Grubenbahn im Braunkohlebergbau
Geschichtliches

Die auf diesen Seiten wiedergegebenen Texte sowie alles Bildmaterial
dürfen nur für rein private Zwecke verwendet werden!  Jede Veröffentlichung oder anderweitige
Verwendung (auch auf privaten Webseiten) bedarf der ausdrücklichen Genehmigung des Webmasters !
Kohlezug bei Durchfahrt im Kraftwerk Lippendorf
Kohlezug der LMBV wenige Tage vor Einstellung des Bahnbetriebes im Kraftwerk Lippendorf


Jahrzehntelang waren Braunkohlebergbau und -verarbeitung der bestimmende Industriezweig in Mitteldeutschland. Tagebaue, Brikettfabriken, Karbochemische Industrie und Kraftwerke prägten das Bild der Landschaft.

Zum Transport der Kohle aus den Tagebauen in die Fabriken und Kraftwerke dienten die Gruben- und Kohleverbindungsbahnen. Während in der Anfangszeit der Kohleförderung die verarbeitenden Betriebe noch in der Nähe der Gruben lagen, so daß die Kohle mittels Ketten- oder Seilbahnen in die Fabriken gelangen konnte, wanderten die Gruben im Laufe der Zeit weiter. Es mußten also neue Lösungen für den Transport der Kohle und des Abraumes gefunden werden. Die Eisenbahn bot sich dafür an. Im Laufe der Jahre entstanden große Werkbahnnetze.  So im Bitterfelder Revier, im Geiseltal, im Deubener Revier, in der Lausitz und im Borna - Regiser Revier im Süden von Leipzig. Die Werkbahnnetze im Bitterfelder Revier  waren Normalspurig ausgelegt, im Geiseltaler Revier,  in der Lausitz und im Südraum Leipzig gab es neben den Normalspurigen Werkbahnen  auch große schmalspurige Netze auf 900mm Spurweite.  Diese Werkbahnnetze waren ab den 40er Jahren  zum größten Teil elektrifiziert. Die Fahrleitungsspannung der Werkbahn betrug auf der 900mm Spur 1200 V Gleichspannung, in den normalspurigen Netzen  1200V, später kamen auch Strecken mit 2400 V Fahrspannung hinzu. Auf diesen Strecken wurden spezielle El2 für zwei Spannungssysteme eingestezt. 
Eine Besonderheit bildete der Normalspurbetrieb Böhlen / Espenhain, hier betrug die Fahrspannung 1500 V Gleichspannung. 

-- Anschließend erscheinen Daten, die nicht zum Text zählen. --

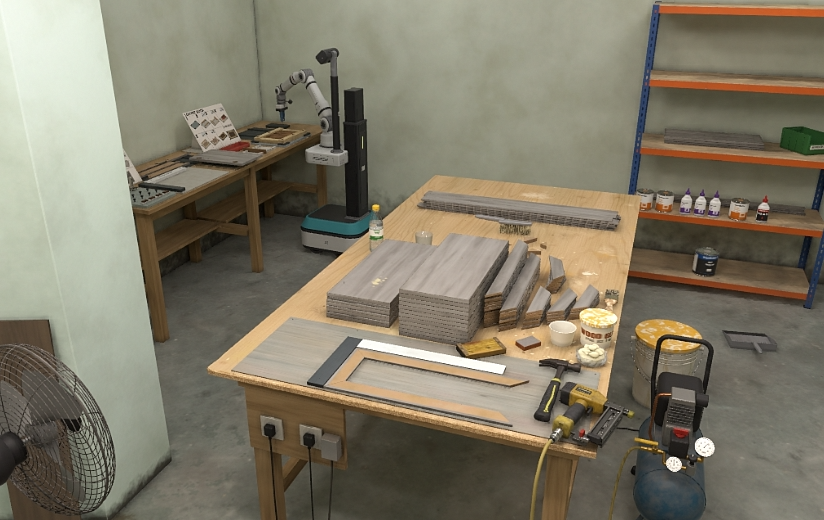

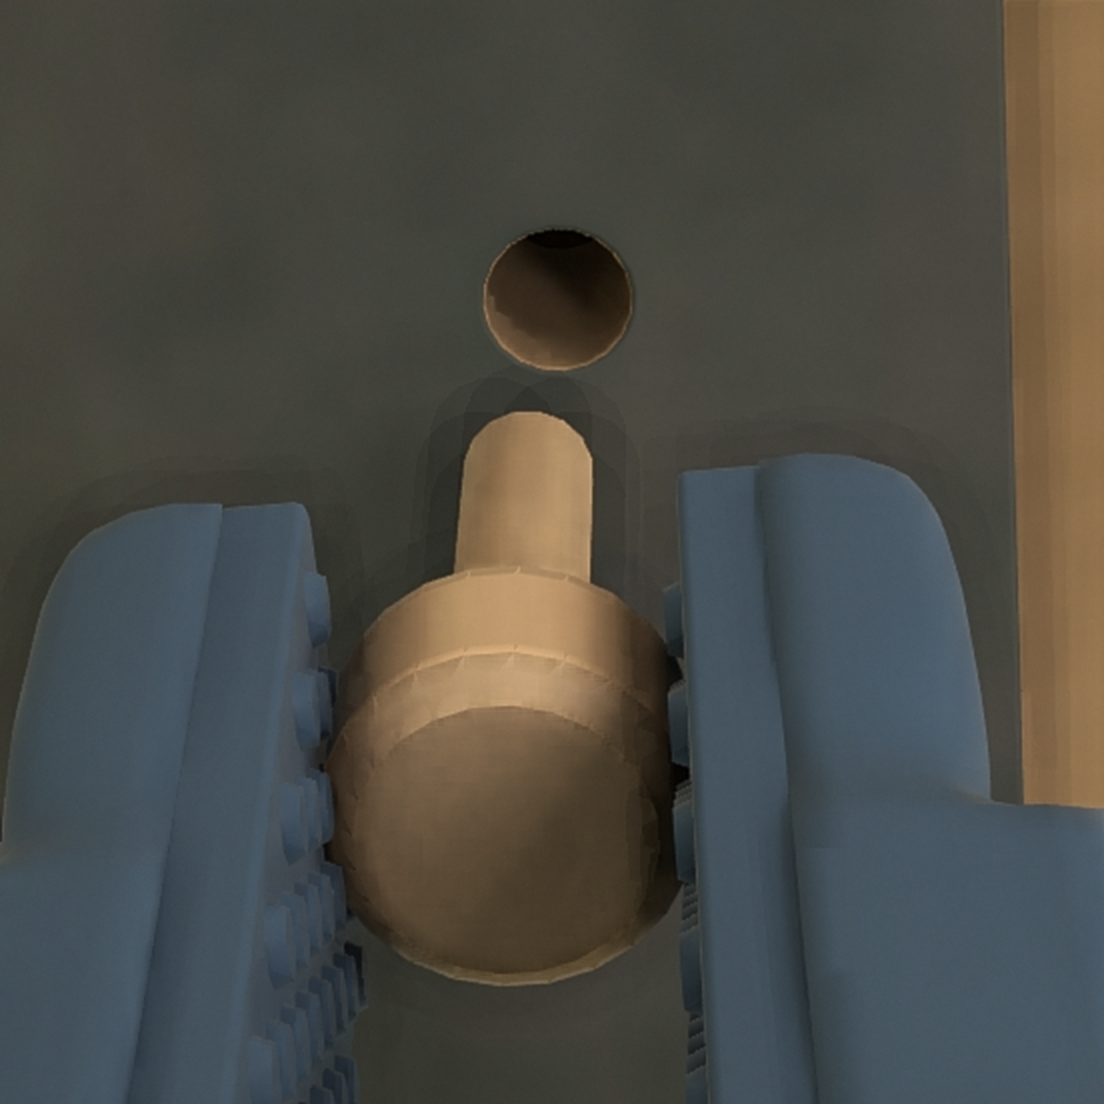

Die einzigen heute noch existierenden normalspurigen Kohlebahnnetze befinden sich im Profen/Deubener Revier der  Mibrag, Sachsen/Anhalt sowie im Lausitzer Revier (ehemals LAUBAG, heute Vattenfall). Die schmalspurigen Gruben- und Kohlebahnen wurden von 1991 bis 1999 komplett stillgelegt und zurückgebaut.

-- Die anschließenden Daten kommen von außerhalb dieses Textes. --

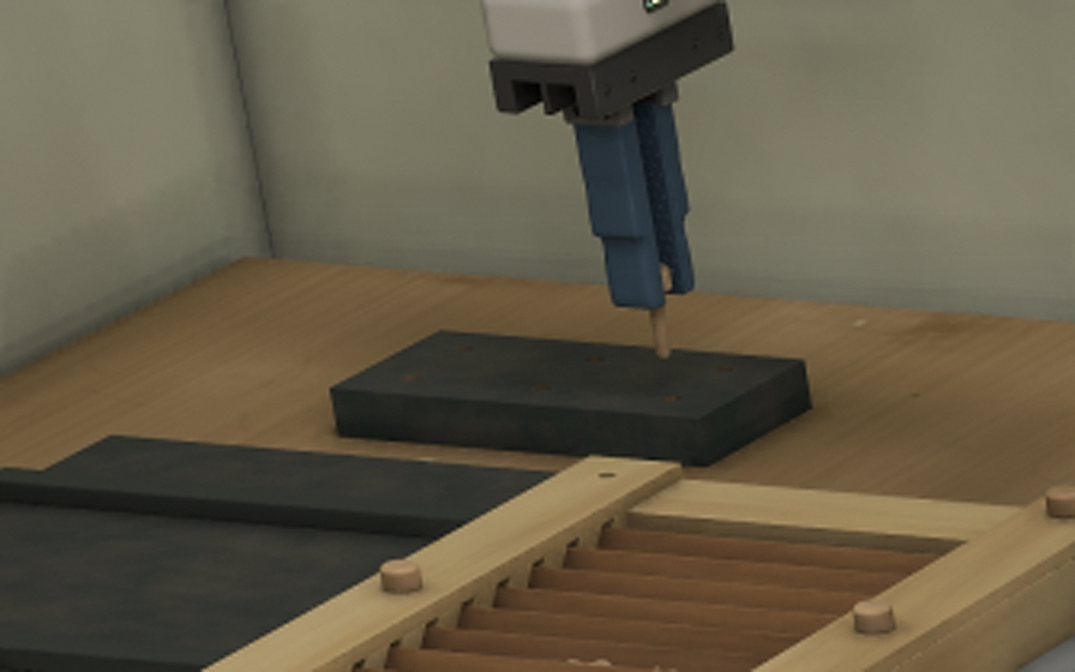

Die Transportleistungen im Leistungsfahrbetrieb der Werkbahnen (Kohle und Abraum) wurden hauptsächlich von den elektrischen Industrielokomotiven El3 (900mm Spur) sowie El2 (1435mm Spur) des LEW Henningsdorf erbracht. Diese Lokomotiven sind so robust gebaut und zuverlässig, das auf den noch existierenden Werkbahnen von Mibrag  und Vattenfall  auch heute noch Lokomotiven der Baureihe El2 eingesetzt werden und nach Modernisierungen auch in den nächsten Jahren noch verkehren werden. Auch die El3 wären heute sicher noch im Einsatz, wenn nicht die Tagebaue mit 900mm Bahnanschluß dem Auslaufbergbau zugeordnet oder mit Bandanlagen ausgerüstet  bzw. auf Normalspur umgespurt worden wären. (Die letzten zwei El3 werden bis 2006 noch bei der Solvay Bernburg im Einsatz sein, bis sie durch neue Loks ersetzt werden.)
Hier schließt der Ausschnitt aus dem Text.